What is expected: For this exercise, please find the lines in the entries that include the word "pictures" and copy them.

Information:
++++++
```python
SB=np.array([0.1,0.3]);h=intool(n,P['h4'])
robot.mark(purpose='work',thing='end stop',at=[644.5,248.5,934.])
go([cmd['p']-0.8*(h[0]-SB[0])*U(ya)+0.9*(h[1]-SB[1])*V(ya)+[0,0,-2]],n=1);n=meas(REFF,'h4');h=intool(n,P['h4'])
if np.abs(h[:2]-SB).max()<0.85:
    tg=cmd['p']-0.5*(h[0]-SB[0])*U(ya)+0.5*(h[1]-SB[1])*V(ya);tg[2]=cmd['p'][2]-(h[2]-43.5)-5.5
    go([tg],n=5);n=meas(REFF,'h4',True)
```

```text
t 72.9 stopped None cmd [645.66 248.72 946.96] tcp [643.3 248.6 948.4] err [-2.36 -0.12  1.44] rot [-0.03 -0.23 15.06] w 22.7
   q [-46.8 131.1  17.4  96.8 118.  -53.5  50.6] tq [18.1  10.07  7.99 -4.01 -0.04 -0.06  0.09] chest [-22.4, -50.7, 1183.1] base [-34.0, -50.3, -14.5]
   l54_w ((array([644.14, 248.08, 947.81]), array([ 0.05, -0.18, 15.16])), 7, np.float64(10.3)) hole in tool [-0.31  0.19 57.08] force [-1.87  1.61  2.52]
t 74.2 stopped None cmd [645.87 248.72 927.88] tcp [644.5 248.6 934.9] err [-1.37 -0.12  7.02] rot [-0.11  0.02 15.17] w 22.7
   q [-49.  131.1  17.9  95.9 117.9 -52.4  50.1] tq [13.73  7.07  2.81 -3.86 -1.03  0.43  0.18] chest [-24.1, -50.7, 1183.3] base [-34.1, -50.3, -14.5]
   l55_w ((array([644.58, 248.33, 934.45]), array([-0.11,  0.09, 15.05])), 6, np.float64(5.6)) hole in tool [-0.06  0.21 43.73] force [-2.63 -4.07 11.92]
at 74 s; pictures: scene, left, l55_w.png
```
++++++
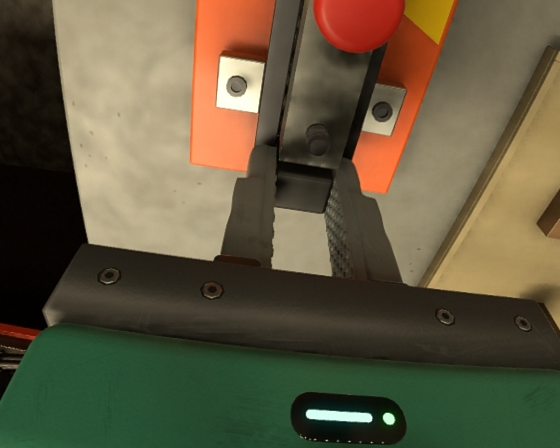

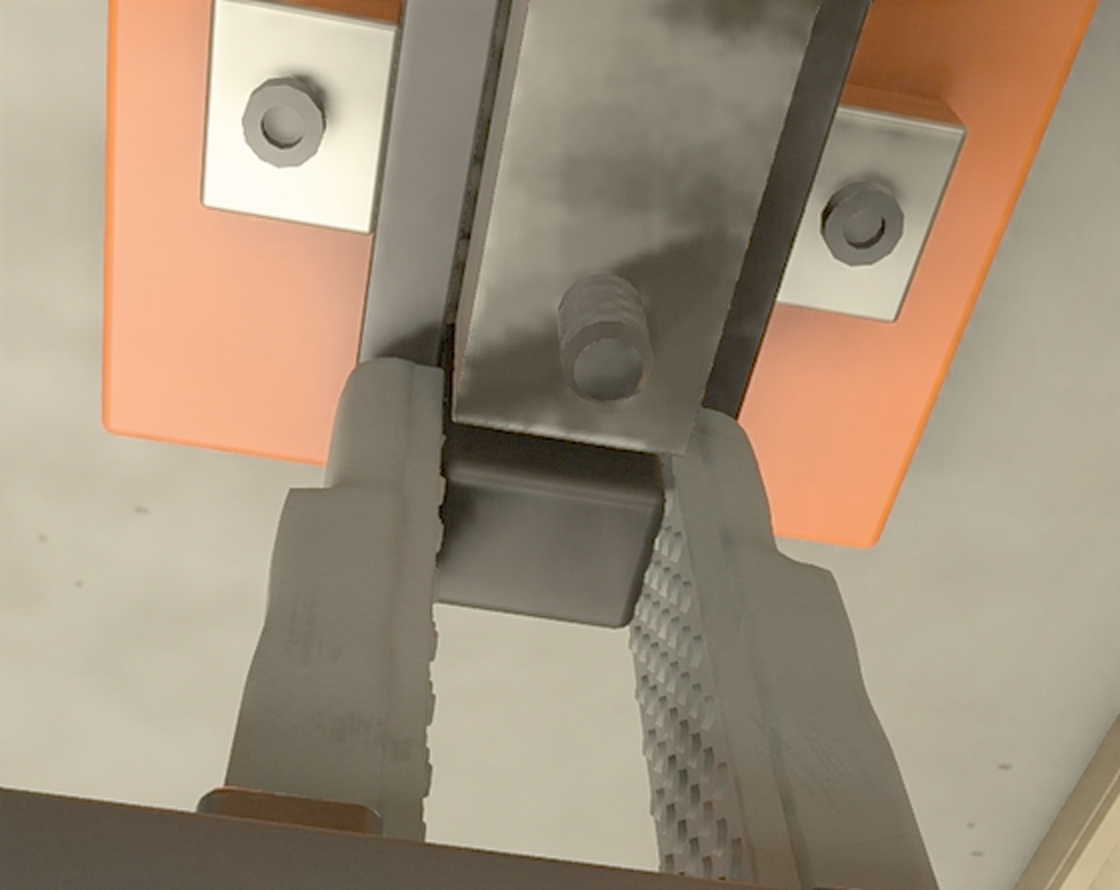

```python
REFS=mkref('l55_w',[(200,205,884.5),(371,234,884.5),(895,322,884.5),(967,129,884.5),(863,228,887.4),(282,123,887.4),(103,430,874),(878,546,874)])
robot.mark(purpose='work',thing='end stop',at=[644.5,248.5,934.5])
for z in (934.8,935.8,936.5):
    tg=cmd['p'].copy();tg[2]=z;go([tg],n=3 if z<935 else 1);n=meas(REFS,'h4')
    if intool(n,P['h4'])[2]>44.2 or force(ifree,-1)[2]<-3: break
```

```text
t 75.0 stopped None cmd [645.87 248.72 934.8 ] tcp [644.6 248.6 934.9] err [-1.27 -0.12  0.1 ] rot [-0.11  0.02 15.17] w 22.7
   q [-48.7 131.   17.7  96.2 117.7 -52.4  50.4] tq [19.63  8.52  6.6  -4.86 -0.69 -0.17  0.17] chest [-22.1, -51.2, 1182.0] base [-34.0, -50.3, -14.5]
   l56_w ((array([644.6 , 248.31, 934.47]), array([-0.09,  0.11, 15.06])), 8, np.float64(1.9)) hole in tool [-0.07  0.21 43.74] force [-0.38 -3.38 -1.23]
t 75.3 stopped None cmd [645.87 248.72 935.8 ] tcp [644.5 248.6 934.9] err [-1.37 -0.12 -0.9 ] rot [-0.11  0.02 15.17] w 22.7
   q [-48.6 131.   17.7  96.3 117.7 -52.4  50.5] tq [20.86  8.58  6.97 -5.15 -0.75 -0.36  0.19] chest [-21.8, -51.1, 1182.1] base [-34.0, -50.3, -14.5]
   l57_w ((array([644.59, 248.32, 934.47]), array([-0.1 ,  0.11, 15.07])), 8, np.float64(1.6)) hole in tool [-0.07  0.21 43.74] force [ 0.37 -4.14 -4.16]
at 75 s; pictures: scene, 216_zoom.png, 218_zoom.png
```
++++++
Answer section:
at 74 s; pictures: scene, left, l55_w.png
at 75 s; pictures: scene, 216_zoom.png, 218_zoom.png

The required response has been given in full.